At all three companies, it appears that investors had concerns over the linkage between executive pay and corporate stock performance. At San Diego-based BioMed, the CEO's total pay increased by 23.6 percent, while the company's stock performance has trailed its real estate industry peers over the past one, three, and five years.
At Cadiz, a land-and-water resources firm headquartered in Los Angeles, it also appears that investors were not satisfied by the company's response to more than 30 percent withhold votes in 2010 against two compensation committee members, Murray H. Hutchison and Raymond J. Pacini. This year, those directors, and a third pay committee member, received more than 49 percent opposition. These results suggest that institutional investors will use both forms of protest--voting "no" during a "say on pay" vote and withholding support from pay panel members--in cases where companies have not responded to past shareholder concerns.
At Tutor Perini, a California-based construction and engineering firm, the CEO's compensation declined in 2010, but his $9.9 million pay package still was well above the $5.5 million median at peer companies. In addition, the compensation committee lowered the pre-tax income target for the CEO to earn performance awards. The 2010 target was $156.3 million, down from the prior year's target of $211.6 million. In addition, the CEO continues to receive significant perks, including $139,400 in vehicle and driver use and $138,100 in accounting and tax services in 2010.
Overall, 31 Russell 3000 companies have reported failed advisory votes this year, according to ISS data. This group amounts to 1.6 percent of the 1,923 issuers that have held pay votes this season (and where ISS has vote results).
Meanwhile, investors continue to support an annual frequency for future advisory votes by a wide margin.
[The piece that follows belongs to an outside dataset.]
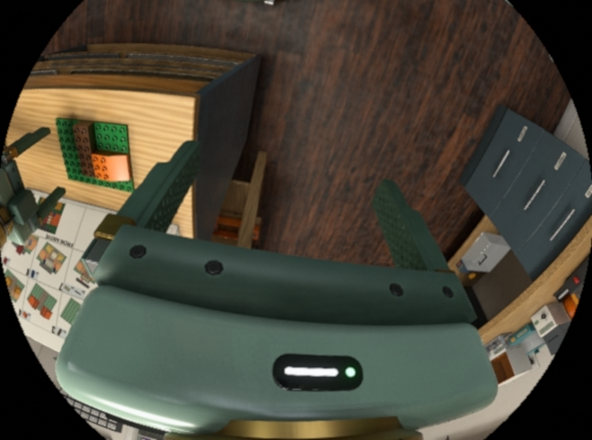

So far, annual votes have won majority (or plurality) support at 1,464 companies, as compared to the 302 firms where a triennial frequency earned the greatest support, according to ISS data as of June 7. A biennial frequency received the most support at 14 issuers.
A shareholder proposal seeking an investor vote on future “golden parachute” arrangements earned 57.8 percent support (based on votes cast “for” and “against”) at the May 27 annual meeting of Lowe’s Companies.
The proposal was filed by the Trowel Trades S&P 500 Index Fund, which is seeking a vote on future severance arrangements that would provide benefits that exceed 2.99 times the sum of the executive’s base salary plus bonus. The North Carolina-based home improvement retailer previously adopted a policy that provides for shareholder ratification of any new agreement that provides for a total cash value severance payment exceeding 2.99 times the sum of the salary plus bonus, but this policy excludes tax gross-ups, which can be significant.
Overall, 80 U.S. shareholder proposals have received majority support this proxy season, according to ISS data. Other recent votes include 84.5 percent support for declassification at Neurocrine BioSciences, a 86.9 percent vote for declassification at Thermo Fisher Scientific, and 78.3 percent approval for majority voting at Tessera Technologies.
Meanwhile, more issuers are filing proxy materials that include stand-alone golden parachute votes, as required by the Dodd-Frank Act for companies that seek shareholder approval for mergers and other transactions. Among those companies are: Lawson Software (June 29), K Sea Transportation (July 1), GS Financial (July 7), and Digital Angel (July 14). In addition, the agenda for the June 14 meeting of BioMimetic Therapeutics includes a bundled "say on pay"/golden parachute vote, one of the first ballot items of its kind this year.